Drink. Water Eng. Sci., 9, 37–45, 2016
https://doi.org/10.5194/dwes-9-37-2016
© Author(s) 2016. This work is distributed under
the Creative Commons Attribution 3.0 License.

Research article 26 Sep 2016

Research article | 26 Sep 2016

Application of machine learning for real-time evaluation of salinity (or TDS) in drinking water using photonic sensors

Sandip Kumar Roy1 and Preeta Sharan2 Sandip Kumar Roy and Preeta Sharan
  • 1Department of ECE, AMET University, Chennai, 603112, India
  • 2Department of ECE, Bangalore, 560068, India

Abstract. The world is facing an unprecedented problem in safeguarding 0.4 % of potable water, which is gradually depleting day-by-day.

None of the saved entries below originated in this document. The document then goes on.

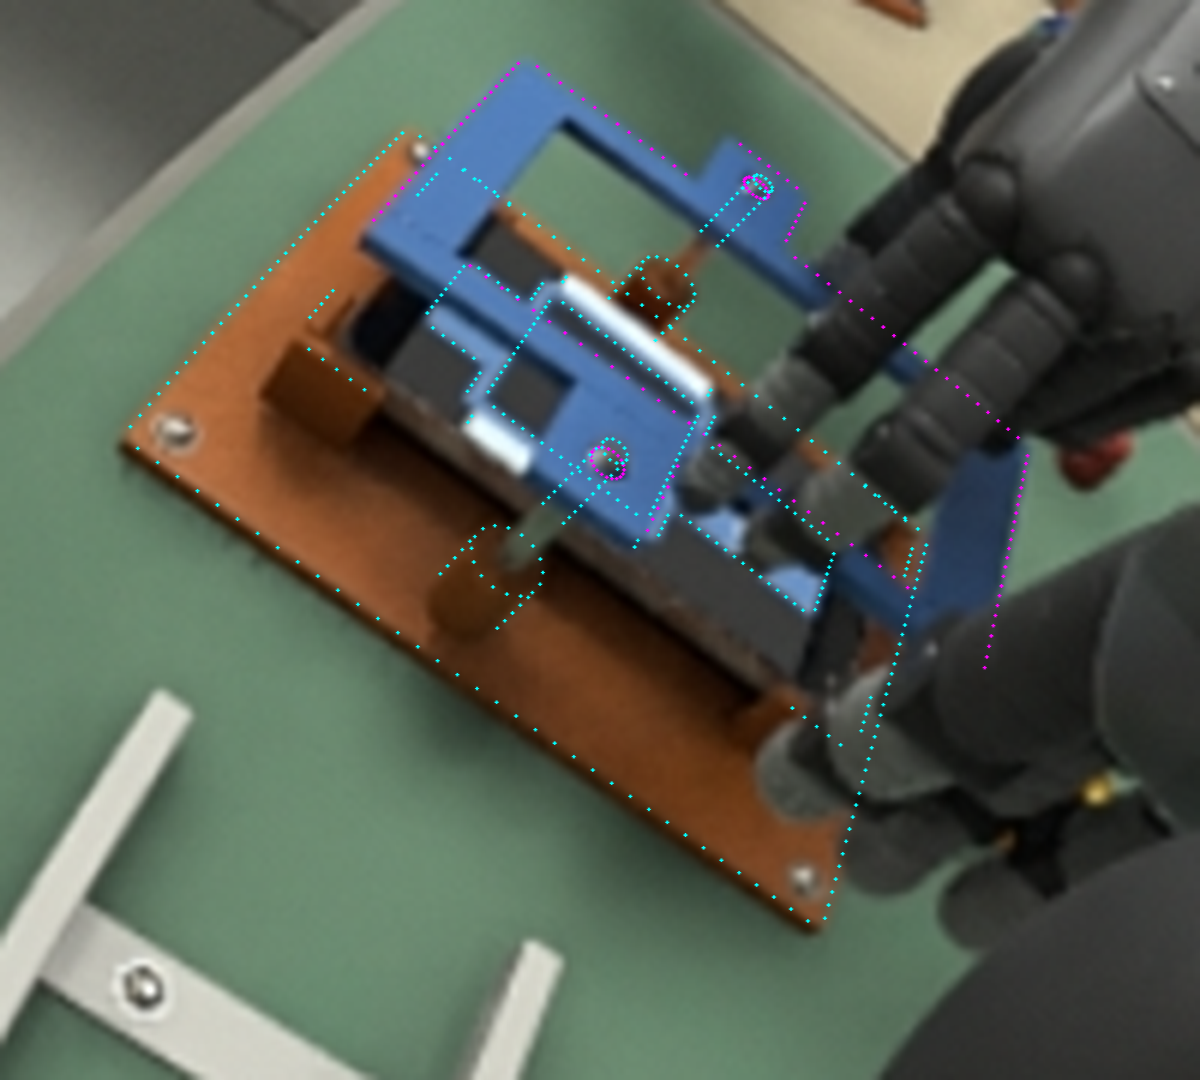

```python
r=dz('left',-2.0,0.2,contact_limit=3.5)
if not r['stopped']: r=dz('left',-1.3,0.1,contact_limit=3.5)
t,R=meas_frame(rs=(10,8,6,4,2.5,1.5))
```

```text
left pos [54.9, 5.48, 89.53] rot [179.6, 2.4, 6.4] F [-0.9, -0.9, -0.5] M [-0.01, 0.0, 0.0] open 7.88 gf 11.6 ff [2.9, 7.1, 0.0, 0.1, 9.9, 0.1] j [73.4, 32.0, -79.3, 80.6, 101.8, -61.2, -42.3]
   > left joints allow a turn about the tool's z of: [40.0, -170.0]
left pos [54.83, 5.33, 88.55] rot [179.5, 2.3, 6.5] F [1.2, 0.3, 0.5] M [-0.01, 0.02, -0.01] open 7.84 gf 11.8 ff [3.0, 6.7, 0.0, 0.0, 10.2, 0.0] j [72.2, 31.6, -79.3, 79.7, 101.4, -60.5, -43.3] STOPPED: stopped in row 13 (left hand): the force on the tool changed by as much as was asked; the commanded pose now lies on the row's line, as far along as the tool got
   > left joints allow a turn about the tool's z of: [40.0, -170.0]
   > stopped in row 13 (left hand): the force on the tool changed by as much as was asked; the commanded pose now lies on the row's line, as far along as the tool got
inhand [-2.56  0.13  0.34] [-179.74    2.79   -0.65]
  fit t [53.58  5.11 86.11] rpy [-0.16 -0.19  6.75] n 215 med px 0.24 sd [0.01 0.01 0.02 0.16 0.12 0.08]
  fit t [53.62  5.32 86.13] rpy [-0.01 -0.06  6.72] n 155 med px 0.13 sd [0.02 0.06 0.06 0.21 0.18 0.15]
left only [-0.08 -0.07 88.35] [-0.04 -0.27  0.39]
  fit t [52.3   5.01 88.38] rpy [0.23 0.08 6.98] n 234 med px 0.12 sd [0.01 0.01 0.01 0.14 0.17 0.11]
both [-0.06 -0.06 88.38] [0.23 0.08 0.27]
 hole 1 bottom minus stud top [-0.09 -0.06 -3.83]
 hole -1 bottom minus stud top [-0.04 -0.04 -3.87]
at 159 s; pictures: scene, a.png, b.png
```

From a literature survey it has been observed that the refractive index (RI) of water changes with a change in salinity or total dissolved solids (TDS). In this paper we have proposed an automatic system that can be used for real-time evaluation of salinity or TDS in drinking water. A photonic crystal (PhC) based ring resonator sensor has been designed and simulated using the MEEP (MIT Electromagnetic Equation Propagation) tool and the finite difference time domain (FDTD) algorithm. The modelled and designed sensor is highly sensitive to the changes in the RI of a water sample. This work includes a real-time-based natural sequence follower, which is a machine learning algorithm of the naive Bayesian type, a sequence of statistical algorithms implemented in MATLAB with reference to training data to analyse the sample water. Further interfacing has been done using the Raspberry Pi device to provide an easy display to show the result of water analysis. The main advantage of the designed sensor with an interface is to check whether the salinity or TDS in drinking water is less than 1000 ppm or not. If it is greater than or equal to 2000 ppm, the display shows “High Salinity/TDS Observed”, and if ppm are less than or equal to 1000 ppm, then the display shows “Low salinity/TDS Observed”. The proposed sensor is highly sensitive and it can detect changes in TDS level because of the influence of any dissolved substance in water.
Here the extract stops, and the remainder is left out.